2007-11-28 14:08:05 · 1 answers · asked by Anonymous in Science & Mathematics Mathematics

Stym, you almost have it; that's the point that I'm at as well. The one thing that your formula doesn't account for is the fact that when you multiply COMBIN(R,C) with COMBIN(RF-FC,L-FC) and L-FC>=F, you duplicate some possibilities. For example, if R=3, F=2, and L=4, you would expect the probability of getting at least 1 correct to be 1, as you are guaranteed to get at least 1 right. The formula, however, gives you 1.2, an impossible probability. Try plugging in R=3, F=2, and L=6, and see what the probability of getting 0 correct is. It should be 0, but it comes out as a negative integer! Any further ideas you are anyone else have on this would be great; and even if you don't know how to deal with this (outside of a recursive summation), thanks for taking time to think about it.

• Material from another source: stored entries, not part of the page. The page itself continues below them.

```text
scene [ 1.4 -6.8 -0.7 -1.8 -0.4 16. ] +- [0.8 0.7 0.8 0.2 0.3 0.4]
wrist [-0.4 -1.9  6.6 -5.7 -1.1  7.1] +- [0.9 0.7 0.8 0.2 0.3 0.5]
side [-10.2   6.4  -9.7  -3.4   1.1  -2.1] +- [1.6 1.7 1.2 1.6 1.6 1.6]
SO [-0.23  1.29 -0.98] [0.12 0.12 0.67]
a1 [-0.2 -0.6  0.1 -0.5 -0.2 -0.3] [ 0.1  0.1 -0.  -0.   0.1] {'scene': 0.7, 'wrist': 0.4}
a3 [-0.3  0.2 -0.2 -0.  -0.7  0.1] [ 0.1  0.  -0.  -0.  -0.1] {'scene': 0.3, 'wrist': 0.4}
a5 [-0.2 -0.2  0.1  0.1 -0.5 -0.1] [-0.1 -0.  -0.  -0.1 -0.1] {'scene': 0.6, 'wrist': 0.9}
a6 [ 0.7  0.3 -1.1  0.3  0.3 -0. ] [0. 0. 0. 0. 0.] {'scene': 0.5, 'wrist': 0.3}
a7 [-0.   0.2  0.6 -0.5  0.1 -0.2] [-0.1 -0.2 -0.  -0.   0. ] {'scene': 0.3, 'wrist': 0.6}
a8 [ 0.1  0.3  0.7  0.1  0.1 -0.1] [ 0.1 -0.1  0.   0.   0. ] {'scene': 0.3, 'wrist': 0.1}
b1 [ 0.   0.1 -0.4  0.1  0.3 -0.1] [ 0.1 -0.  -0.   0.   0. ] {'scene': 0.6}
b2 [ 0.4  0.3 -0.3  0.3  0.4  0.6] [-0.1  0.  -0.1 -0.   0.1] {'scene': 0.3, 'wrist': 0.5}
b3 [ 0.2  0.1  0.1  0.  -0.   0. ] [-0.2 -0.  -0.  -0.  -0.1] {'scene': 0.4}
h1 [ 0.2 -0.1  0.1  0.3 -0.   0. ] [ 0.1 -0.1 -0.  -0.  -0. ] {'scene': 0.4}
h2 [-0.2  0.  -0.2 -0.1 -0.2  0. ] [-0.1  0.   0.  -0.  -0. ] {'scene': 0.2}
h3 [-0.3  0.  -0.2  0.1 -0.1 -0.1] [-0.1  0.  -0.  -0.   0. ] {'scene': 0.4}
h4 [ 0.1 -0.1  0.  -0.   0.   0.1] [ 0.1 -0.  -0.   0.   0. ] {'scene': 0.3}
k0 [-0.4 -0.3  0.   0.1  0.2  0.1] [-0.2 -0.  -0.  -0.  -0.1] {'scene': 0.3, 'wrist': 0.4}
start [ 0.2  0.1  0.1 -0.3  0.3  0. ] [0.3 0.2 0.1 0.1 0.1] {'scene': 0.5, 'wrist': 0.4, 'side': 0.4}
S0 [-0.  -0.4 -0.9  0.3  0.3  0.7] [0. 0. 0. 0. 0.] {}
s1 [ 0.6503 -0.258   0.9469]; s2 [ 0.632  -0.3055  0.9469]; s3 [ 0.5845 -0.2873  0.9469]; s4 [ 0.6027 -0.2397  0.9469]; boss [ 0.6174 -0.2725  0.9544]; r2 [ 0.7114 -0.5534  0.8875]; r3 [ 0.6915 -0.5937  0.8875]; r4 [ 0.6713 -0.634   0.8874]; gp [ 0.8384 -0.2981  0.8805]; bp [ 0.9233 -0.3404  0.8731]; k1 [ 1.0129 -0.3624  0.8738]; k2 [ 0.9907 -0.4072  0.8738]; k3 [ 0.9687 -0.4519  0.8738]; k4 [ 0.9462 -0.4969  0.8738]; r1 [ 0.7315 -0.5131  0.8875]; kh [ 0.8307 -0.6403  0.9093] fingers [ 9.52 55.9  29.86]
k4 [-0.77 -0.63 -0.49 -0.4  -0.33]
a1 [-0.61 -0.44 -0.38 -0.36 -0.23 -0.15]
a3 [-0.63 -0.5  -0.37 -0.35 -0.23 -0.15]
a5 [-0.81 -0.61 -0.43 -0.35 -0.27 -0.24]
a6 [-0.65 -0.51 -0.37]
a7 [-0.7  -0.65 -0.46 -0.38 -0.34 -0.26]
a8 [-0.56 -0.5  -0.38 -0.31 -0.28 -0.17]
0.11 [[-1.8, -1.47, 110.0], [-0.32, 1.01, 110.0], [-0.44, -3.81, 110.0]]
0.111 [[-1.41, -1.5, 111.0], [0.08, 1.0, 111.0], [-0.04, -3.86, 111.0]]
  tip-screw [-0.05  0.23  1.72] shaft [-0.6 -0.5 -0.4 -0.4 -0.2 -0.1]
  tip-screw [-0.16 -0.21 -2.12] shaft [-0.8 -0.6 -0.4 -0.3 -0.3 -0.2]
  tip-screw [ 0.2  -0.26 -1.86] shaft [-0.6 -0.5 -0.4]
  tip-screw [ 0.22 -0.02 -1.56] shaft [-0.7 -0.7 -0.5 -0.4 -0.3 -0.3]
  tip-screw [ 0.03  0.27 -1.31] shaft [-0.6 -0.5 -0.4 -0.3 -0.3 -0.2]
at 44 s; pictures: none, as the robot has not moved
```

2007-11-30 13:09:57 · update #1

1 answers

Represent the information in a matrix with R lines and F columns. Each piece of info you know is a 1 (there is no rule spcifying you are more likely to know certain pieces of information more than the others) and each piece of info you don't know is a 0.
Now we can work.
You have L pieces of information to place in RF spots. That gives you a total of Comb(RF,L) possible arrangements. That is (RF)!/(L!(RF-L)!)

Now let us compute the possible arrangements that yield at least C correct answers.
You will have C lines in your matrix that are all ones, representing the C questions you can answer. There are Comb(R,C) possible ways to choose those C lines in your matrix, or R!/(C!(R-C)!)
You are left with L-FC ones to place in the R-C lines left.
R-C lines is RF-RC spots and you then have Comb(RF-RC,L-FC) ways to place the remaining ones.
This supposes that L≥FC. Of course, if L Note also that the remaining arrangements don't exclude the possibility of another full line of ones. This means that I am calculating the probability to get at least C correct answers.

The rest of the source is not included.